We acknowledge the amicus briefs submitted by the Youth Advocacy Division of the Committee for Public Counsel Services and the Massachusetts Association of Criminal Defense Lawyers, and by the American Civil Liberties Union and the American Civil Liberties Union of Massachusetts.
Voluminous text messages between the defendant and victim -- apparently their entire text history -- were admitted in evidence.
For example, on July 7, 2014, between 10:57 p.m. and 11:08 p.m. , they exchanged the following text messages:
Defendant : "Well there's more ways to make CO. Google ways to make it...."
Victim : "Omg"
Defendant : "What"
Victim : "portable generator that's it"
Defendant : "That makes CO?"
Victim : "yeah! It's an internal combustion engine."
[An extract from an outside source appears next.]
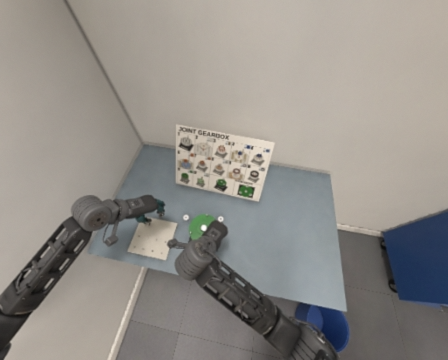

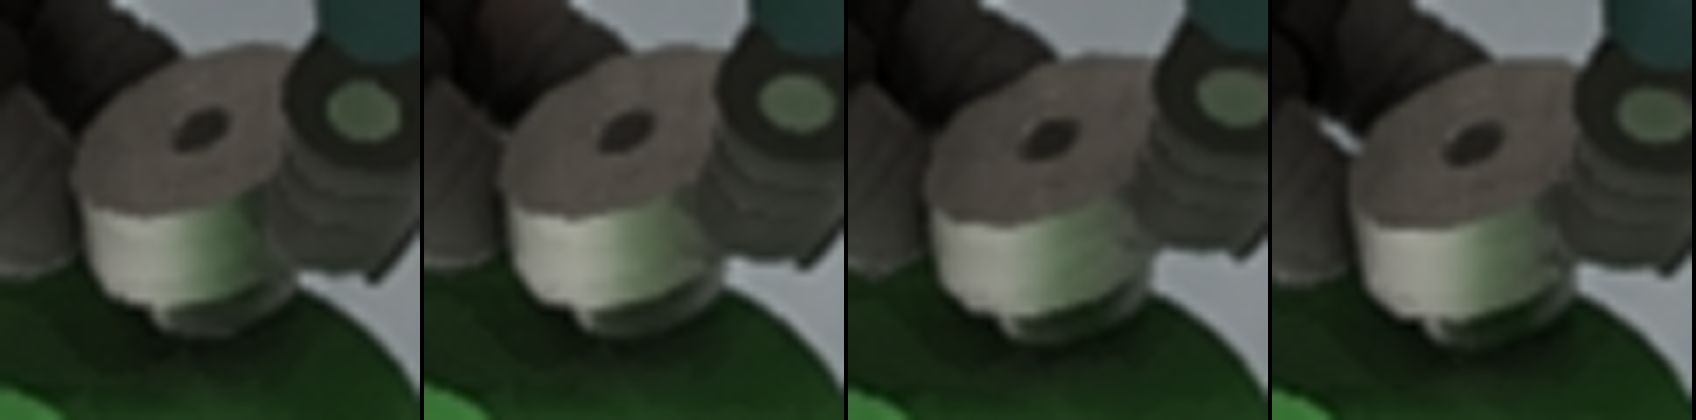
Defendant : "Do you have one of those?"
Victim : "There's one at work."
Similarly, on July 11, 2014, at 5:13 p.m. , the defendant sent the victim the following text message: "... Well in my opinion, I think u should do the generator because I don't know much about the pump and with a generator u can't fail"
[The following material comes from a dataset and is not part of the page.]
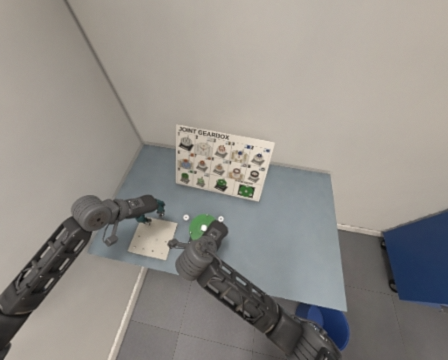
See Commonwealth v. Carter,
During the evening of July 11 and morning of July 12, 2014, the victim and the defendant exchanged the following text messages:
Victim : "I have a bad feeling tht this is going to create a lot of depression between my parents/sisters"
...
Defendant : "I think your parents know you're in a really bad place. Im not saying they want you to do it, but I honestly feel like they can except it. They know there's nothing they can do, they've tried helping, everyone's tried. But there's a point that comes where there isn't anything anyone can do to save you, not even yourself, and you've hit that point and I think your parents know you've hit that point. You said you're mom saw a suicide thing on your computer and she didn't say anything. I think she knows it's on your mind, and she's prepared for it"
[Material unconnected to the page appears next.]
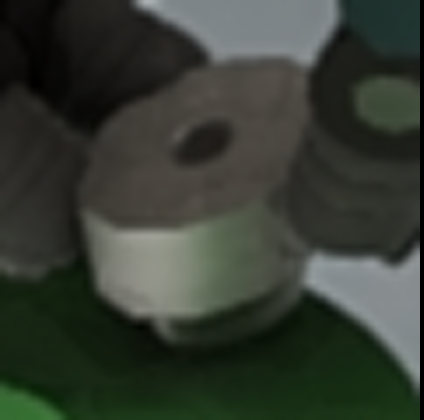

Defendant : "Everyone will be sad for a while, but they will get over it and move on. They won't be in depression I won't let that happen. They know how sad you are and they know that you're doing this to be happy, and I think they will understand and accept it. They'll always carry u in their hearts"
...
Victim : "i don't want anyone hurt in the process though"
Victim : "I meant when they open the door, all the carbon monoxide is gonna come out they can't see it or smell it. whoever opens the door"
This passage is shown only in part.